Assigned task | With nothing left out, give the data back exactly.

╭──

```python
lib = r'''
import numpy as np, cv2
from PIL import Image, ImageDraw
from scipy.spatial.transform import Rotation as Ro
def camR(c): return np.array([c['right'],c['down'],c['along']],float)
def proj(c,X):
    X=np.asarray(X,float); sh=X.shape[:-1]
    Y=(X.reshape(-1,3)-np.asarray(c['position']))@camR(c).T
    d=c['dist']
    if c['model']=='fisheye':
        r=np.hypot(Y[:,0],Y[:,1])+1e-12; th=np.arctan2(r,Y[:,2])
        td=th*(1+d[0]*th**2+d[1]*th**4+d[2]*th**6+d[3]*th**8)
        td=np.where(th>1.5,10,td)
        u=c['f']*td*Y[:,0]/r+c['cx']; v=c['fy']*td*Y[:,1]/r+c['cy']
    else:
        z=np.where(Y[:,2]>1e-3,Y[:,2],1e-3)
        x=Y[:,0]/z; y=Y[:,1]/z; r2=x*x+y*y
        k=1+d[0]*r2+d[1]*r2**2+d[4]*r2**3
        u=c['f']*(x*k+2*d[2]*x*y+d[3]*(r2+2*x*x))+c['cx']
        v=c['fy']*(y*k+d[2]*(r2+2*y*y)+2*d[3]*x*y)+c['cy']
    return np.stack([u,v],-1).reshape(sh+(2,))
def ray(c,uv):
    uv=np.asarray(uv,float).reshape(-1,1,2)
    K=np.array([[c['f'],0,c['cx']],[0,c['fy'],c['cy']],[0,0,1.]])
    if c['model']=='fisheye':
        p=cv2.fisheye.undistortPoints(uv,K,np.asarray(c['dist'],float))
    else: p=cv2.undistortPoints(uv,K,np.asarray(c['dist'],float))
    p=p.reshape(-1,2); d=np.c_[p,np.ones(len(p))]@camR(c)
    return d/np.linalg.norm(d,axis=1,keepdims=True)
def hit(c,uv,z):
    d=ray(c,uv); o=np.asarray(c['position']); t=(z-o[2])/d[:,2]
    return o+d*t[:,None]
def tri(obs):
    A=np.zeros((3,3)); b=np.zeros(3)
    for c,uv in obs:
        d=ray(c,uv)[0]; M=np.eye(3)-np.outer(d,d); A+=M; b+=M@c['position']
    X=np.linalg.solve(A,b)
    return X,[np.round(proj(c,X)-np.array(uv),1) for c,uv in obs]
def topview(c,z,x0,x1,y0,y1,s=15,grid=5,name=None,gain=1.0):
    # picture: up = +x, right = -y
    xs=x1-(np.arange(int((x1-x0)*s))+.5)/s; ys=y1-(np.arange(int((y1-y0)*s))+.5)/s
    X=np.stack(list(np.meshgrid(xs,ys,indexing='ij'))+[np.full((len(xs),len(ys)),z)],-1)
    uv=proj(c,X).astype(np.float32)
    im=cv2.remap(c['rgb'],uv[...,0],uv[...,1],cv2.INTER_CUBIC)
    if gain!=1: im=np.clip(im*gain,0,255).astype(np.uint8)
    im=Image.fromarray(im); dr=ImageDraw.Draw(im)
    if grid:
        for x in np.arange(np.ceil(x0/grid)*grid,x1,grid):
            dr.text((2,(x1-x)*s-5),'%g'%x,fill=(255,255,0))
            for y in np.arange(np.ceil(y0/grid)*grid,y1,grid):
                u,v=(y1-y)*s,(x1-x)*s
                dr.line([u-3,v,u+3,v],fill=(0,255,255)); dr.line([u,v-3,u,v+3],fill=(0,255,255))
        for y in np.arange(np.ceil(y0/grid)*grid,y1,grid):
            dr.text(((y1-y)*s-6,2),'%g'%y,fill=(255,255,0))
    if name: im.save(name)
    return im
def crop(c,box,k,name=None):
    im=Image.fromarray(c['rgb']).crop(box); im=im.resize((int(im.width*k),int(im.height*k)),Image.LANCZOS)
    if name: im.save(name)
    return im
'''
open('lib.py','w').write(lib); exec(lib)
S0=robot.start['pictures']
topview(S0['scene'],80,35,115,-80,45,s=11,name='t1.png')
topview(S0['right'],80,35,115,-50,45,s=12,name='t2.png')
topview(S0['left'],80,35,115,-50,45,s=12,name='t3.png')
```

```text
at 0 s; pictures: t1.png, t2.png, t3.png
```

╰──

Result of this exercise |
```python
lib = r'''
import numpy as np, cv2
from PIL import Image, ImageDraw
from scipy.spatial.transform import Rotation as Ro
def camR(c): return np.array([c['right'],c['down'],c['along']],float)
def proj(c,X):
    X=np.asarray(X,float); sh=X.shape[:-1]
    Y=(X.reshape(-1,3)-np.asarray(c['position']))@camR(c).T
    d=c['dist']
    if c['model']=='fisheye':
        r=np.hypot(Y[:,0],Y[:,1])+1e-12; th=np.arctan2(r,Y[:,2])
        td=th*(1+d[0]*th**2+d[1]*th**4+d[2]*th**6+d[3]*th**8)
        td=np.where(th>1.5,10,td)
        u=c['f']*td*Y[:,0]/r+c['cx']; v=c['fy']*td*Y[:,1]/r+c['cy']
    else:
        z=np.where(Y[:,2]>1e-3,Y[:,2],1e-3)
        x=Y[:,0]/z; y=Y[:,1]/z; r2=x*x+y*y
        k=1+d[0]*r2+d[1]*r2**2+d[4]*r2**3
        u=c['f']*(x*k+2*d[2]*x*y+d[3]*(r2+2*x*x))+c['cx']
        v=c['fy']*(y*k+d[2]*(r2+2*y*y)+2*d[3]*x*y)+c['cy']
    return np.stack([u,v],-1).reshape(sh+(2,))
def ray(c,uv):
    uv=np.asarray(uv,float).reshape(-1,1,2)
    K=np.array([[c['f'],0,c['cx']],[0,c['fy'],c['cy']],[0,0,1.]])
    if c['model']=='fisheye':
        p=cv2.fisheye.undistortPoints(uv,K,np.asarray(c['dist'],float))
    else: p=cv2.undistortPoints(uv,K,np.asarray(c['dist'],float))
    p=p.reshape(-1,2); d=np.c_[p,np.ones(len(p))]@camR(c)
    return d/np.linalg.norm(d,axis=1,keepdims=True)
def hit(c,uv,z):
    d=ray(c,uv); o=np.asarray(c['position']); t=(z-o[2])/d[:,2]
    return o+d*t[:,None]
def tri(obs):
    A=np.zeros((3,3)); b=np.zeros(3)
    for c,uv in obs:
        d=ray(c,uv)[0]; M=np.eye(3)-np.outer(d,d); A+=M; b+=M@c['position']
    X=np.linalg.solve(A,b)
    return X,[np.round(proj(c,X)-np.array(uv),1) for c,uv in obs]
def topview(c,z,x0,x1,y0,y1,s=15,grid=5,name=None,gain=1.0):
    # picture: up = +x, right = -y
    xs=x1-(np.arange(int((x1-x0)*s))+.5)/s; ys=y1-(np.arange(int((y1-y0)*s))+.5)/s
    X=np.stack(list(np.meshgrid(xs,ys,indexing='ij'))+[np.full((len(xs),len(ys)),z)],-1)
    uv=proj(c,X).astype(np.float32)
    im=cv2.remap(c['rgb'],uv[...,0],uv[...,1],cv2.INTER_CUBIC)
    if gain!=1: im=np.clip(im*gain,0,255).astype(np.uint8)
    im=Image.fromarray(im); dr=ImageDraw.Draw(im)
    if grid:
        for x in np.arange(np.ceil(x0/grid)*grid,x1,grid):
            dr.text((2,(x1-x)*s-5),'%g'%x,fill=(255,255,0))
            for y in np.arange(np.ceil(y0/grid)*grid,y1,grid):
                u,v=(y1-y)*s,(x1-x)*s
                dr.line([u-3,v,u+3,v],fill=(0,255,255)); dr.line([u,v-3,u,v+3],fill=(0,255,255))
        for y in np.arange(np.ceil(y0/grid)*grid,y1,grid):
            dr.text(((y1-y)*s-6,2),'%g'%y,fill=(255,255,0))
    if name: im.save(name)
    return im
def crop(c,box,k,name=None):
    im=Image.fromarray(c['rgb']).crop(box); im=im.resize((int(im.width*k),int(im.height*k)),Image.LANCZOS)
    if name: im.save(name)
    return im
'''
open('lib.py','w').write(lib); exec(lib)
S0=robot.start['pictures']
topview(S0['scene'],80,35,115,-80,45,s=11,name='t1.png')
topview(S0['right'],80,35,115,-50,45,s=12,name='t2.png')
topview(S0['left'],80,35,115,-50,45,s=12,name='t3.png')
```

```text
at 0 s; pictures: t1.png, t2.png, t3.png
```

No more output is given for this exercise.